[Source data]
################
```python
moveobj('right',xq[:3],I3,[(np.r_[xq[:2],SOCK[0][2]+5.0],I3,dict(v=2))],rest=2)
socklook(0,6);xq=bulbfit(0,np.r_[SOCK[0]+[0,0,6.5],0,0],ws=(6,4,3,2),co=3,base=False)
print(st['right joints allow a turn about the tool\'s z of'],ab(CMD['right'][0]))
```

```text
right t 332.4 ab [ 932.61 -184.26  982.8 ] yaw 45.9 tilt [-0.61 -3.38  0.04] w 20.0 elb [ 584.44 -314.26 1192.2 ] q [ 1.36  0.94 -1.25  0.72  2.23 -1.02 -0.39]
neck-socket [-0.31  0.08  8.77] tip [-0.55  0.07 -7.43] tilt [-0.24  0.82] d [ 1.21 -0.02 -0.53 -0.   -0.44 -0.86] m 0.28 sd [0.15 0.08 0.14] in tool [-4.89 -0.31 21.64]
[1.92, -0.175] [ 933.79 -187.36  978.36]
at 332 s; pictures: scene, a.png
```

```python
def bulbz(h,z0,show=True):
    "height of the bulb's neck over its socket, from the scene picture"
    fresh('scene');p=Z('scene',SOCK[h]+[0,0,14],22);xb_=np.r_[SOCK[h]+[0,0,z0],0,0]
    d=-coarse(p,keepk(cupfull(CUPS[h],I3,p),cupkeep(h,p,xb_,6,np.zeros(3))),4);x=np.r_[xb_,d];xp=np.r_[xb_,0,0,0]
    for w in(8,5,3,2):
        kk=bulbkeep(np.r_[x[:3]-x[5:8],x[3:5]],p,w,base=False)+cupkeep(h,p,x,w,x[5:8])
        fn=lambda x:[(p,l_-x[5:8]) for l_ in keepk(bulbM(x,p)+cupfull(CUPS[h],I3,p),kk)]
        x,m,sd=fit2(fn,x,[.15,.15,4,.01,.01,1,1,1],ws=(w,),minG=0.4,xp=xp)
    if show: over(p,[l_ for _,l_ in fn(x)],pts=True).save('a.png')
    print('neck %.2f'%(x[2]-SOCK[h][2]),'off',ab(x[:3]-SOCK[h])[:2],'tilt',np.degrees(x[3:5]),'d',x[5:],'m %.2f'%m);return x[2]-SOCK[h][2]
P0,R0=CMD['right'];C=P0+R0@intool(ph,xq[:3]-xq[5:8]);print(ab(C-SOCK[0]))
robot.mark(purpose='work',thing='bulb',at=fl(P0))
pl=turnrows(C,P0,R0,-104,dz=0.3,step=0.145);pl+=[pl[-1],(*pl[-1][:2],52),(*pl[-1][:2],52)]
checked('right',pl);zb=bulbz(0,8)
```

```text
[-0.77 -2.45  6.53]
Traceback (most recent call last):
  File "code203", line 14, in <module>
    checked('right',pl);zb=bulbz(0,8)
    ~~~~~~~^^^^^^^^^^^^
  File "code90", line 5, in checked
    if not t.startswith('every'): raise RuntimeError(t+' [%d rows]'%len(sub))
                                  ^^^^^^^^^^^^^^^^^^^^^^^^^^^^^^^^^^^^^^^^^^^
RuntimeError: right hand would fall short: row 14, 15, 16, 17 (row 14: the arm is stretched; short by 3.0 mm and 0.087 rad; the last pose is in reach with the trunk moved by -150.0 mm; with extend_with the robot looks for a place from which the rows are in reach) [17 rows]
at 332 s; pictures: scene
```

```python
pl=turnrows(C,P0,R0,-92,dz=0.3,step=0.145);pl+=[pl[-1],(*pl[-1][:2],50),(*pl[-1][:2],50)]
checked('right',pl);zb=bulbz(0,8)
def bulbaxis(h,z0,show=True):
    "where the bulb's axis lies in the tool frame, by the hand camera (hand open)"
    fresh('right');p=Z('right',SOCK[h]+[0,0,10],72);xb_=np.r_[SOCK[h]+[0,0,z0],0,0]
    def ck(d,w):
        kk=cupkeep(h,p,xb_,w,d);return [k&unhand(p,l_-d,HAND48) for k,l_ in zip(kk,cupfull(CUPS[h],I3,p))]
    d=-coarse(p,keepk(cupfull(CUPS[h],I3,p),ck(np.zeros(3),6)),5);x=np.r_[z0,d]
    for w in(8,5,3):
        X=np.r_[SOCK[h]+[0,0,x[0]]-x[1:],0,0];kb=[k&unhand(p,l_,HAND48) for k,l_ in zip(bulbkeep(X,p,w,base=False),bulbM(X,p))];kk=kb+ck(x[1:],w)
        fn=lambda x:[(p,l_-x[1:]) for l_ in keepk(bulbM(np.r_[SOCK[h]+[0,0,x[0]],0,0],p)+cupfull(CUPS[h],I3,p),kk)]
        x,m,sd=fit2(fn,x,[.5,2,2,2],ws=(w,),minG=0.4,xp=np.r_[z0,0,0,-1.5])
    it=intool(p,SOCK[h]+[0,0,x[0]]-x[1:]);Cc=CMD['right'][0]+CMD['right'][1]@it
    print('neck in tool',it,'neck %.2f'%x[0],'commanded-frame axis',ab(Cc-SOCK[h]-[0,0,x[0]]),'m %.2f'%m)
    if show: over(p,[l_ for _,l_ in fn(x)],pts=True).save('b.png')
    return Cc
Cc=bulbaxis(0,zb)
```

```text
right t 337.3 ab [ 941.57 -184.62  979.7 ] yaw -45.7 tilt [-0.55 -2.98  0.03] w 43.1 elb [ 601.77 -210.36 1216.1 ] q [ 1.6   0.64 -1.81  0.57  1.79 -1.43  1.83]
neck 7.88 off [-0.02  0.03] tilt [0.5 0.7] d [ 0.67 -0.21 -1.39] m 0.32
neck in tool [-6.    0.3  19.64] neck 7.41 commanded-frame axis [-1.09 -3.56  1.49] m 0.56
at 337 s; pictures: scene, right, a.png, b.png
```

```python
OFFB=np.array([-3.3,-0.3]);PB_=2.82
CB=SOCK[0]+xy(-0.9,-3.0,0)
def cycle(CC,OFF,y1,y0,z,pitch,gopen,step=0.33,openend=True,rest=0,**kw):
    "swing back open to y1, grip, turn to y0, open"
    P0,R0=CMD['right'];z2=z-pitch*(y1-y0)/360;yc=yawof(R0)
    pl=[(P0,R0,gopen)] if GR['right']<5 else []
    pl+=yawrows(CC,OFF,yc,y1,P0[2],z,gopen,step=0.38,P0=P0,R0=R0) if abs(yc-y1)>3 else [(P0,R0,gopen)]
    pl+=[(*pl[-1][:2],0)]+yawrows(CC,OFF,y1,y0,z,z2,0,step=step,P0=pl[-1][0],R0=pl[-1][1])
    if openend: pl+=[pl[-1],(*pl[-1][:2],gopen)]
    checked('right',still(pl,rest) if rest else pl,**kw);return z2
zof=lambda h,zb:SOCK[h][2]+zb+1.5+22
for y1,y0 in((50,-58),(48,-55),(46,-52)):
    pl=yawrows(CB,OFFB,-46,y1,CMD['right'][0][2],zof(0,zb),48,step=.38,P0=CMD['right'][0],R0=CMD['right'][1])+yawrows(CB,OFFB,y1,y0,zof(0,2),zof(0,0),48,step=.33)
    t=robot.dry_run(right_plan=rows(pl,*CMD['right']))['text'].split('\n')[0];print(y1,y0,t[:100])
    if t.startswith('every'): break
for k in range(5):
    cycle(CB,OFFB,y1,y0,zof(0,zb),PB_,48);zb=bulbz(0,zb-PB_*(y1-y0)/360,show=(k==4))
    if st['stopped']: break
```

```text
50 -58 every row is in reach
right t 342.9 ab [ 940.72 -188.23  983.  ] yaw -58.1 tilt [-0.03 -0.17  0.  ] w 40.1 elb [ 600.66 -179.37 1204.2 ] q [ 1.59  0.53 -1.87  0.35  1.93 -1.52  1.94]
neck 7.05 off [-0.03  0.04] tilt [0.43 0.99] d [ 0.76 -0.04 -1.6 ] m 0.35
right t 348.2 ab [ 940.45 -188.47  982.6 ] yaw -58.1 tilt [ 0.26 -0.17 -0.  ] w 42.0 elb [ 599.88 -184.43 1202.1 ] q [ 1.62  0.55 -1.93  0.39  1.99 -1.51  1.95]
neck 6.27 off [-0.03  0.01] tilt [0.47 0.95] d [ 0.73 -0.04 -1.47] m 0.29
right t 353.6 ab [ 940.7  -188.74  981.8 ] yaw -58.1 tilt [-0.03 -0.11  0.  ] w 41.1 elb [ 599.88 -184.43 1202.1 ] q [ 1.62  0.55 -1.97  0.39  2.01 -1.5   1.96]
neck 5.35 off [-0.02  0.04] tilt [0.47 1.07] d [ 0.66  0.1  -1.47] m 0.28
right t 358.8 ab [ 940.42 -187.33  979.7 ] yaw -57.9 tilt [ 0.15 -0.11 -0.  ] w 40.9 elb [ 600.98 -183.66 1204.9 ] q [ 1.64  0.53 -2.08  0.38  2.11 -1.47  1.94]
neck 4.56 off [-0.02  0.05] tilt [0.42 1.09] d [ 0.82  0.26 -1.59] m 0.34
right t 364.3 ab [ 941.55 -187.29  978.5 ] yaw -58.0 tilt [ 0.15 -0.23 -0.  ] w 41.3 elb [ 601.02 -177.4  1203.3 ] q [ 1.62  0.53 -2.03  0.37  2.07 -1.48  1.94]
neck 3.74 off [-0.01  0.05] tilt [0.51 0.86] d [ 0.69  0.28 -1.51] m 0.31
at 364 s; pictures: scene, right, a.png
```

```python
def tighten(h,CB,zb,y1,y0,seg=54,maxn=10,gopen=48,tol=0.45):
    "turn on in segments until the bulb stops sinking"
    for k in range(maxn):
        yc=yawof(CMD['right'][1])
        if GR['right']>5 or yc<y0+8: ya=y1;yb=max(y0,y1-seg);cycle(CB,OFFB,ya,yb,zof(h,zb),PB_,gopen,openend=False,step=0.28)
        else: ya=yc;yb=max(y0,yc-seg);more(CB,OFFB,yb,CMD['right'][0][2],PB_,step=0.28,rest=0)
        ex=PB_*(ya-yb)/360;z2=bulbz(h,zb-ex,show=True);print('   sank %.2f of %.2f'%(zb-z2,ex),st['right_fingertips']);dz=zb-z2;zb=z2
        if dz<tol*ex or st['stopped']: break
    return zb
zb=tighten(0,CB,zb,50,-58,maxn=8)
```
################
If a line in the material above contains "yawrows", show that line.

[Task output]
    pl+=yawrows(CC,OFF,yc,y1,P0[2],z,gopen,step=0.38,P0=P0,R0=R0) if abs(yc-y1)>3 else [(P0,R0,gopen)]
    pl+=[(*pl[-1][:2],0)]+yawrows(CC,OFF,y1,y0,z,z2,0,step=step,P0=pl[-1][0],R0=pl[-1][1])
    pl=yawrows(CB,OFFB,-46,y1,CMD['right'][0][2],zof(0,zb),48,step=.38,P0=CMD['right'][0],R0=CMD['right'][1])+yawrows(CB,OFFB,y1,y0,zof(0,2),zof(0,0),48,step=.33)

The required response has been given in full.